Reparações, justiça econômica e erradicação da pobreza — o legado de Dr. Martin Luther King Jr.

Dia 15 de Dezembro é celebrado o Dia de Martin Luther King Jr, feriado nacional estadunidense em homenagem a Martin Luther King Jr. O feriado foi oficializado em 1983, sendo celebrado na terceira segunda-feira do mês de janeiro, data próxima ao aniversário de Dr. King. Embora o legado do Rev. King seja amplamente relacionado à sua luta pelos direitos civis e suas

Por Marry Ferreira / Imagem: AP / Jack Thornell

Dia 15 de Dezembro é celebrado o Dia de Martin Luther King Jr, feriado nacional estadunidense em homenagem a Martin Luther King Jr. O feriado foi oficializado em 1983, sendo celebrado na terceira segunda-feira do mês de janeiro, data próxima ao aniversário de Dr. King. Embora o legado do Rev. King seja amplamente relacionado à sua luta pelos direitos civis e suas frases sobre a importância do amor ecoarem nas redes sociais, sua luta foi marcada por discussões sobre privilégio branco, brutalidade policial, reparações, erradicação da pobreza e justiça econômica.

Essa descentralização do debate de Dr. King sobre redistribuição da riqueza ocorre, em grande parte, porque essa narrativa não se encaixa em um discurso meritocrático, desigual e imperialista da sociedade em que fazemos parte. A história dos direitos civis tem grandes marcos, como o boicote aos ônibus de Montgomery, o Civil Rights Act de 1964 e o Voting Rights Act de 1965, que envolveram atuações de Dr. King e diversos outres líderes negres estadunidenses que ecoam até os dias de hoje.

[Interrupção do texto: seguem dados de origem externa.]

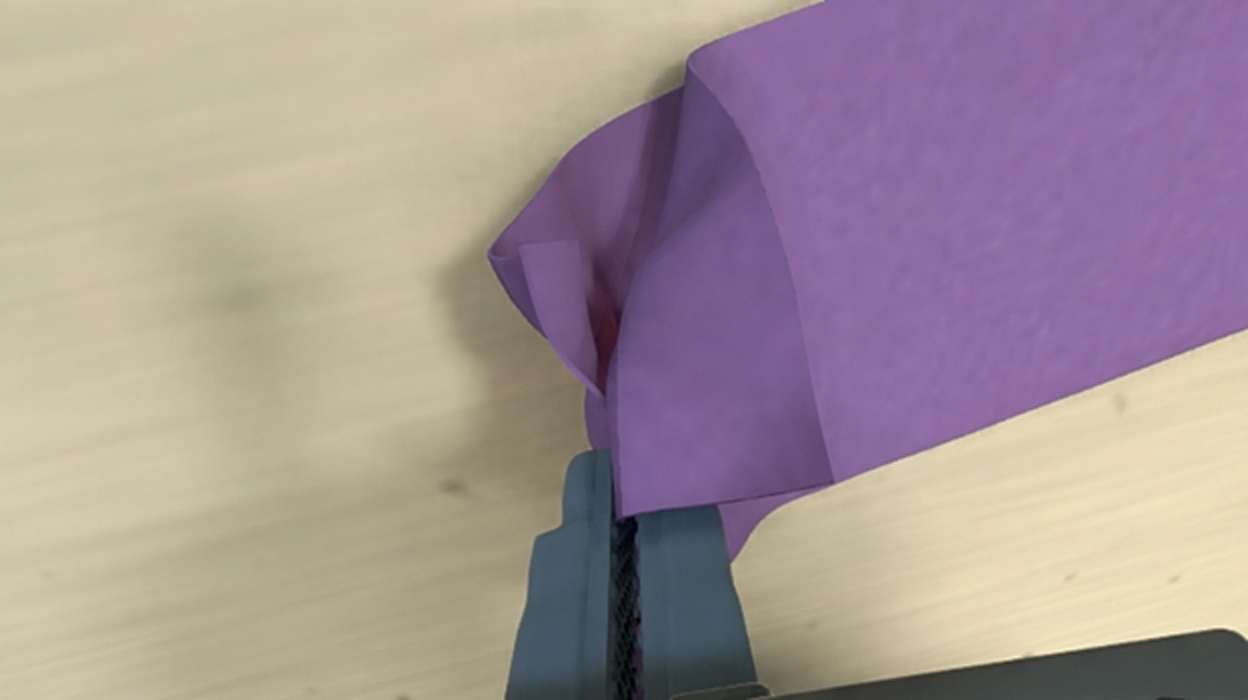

Março de 1965: Martin Luther King com sua esposa Coretta Scott King e colegas durante uma marcha pelos direitos civis de Selma, Alabama, à capital do estado em Montgomery. William Lovelace / Express / Getty Images

Em seu discurso “Where Do We Go From Here?”, em 1967, Dr. King discutiu a necessidade de renda garantida para pessoas pobres e a criminalização da pobreza: “Estou agora convencido de que a abordagem mais simples provará ser a mais eficaz – a solução para a pobreza é aboli-la diretamente por uma medida agora amplamente discutida: a renda garantida”.

Seu ativismo apresentou diversas críticas ao sistema econômico estadunidense que favorecia a riqueza e intensificava a pobreza. Em “My Pilgrimage to Nonviolence”, em 1958, Dr. King destaca sua trajetória e as relações da injustiça racial e econômica. “Também aprendi que o gêmeo inseparável da injustiça racial era a injustiça econômica. Embora eu tenha vindo de uma casa com segurança econômica e relativo conforto, nunca consegui tirar da minha mente a insegurança econômica de muitos de meus companheiros de brincadeiras e a trágica pobreza daqueles que vivem ao meu redor”.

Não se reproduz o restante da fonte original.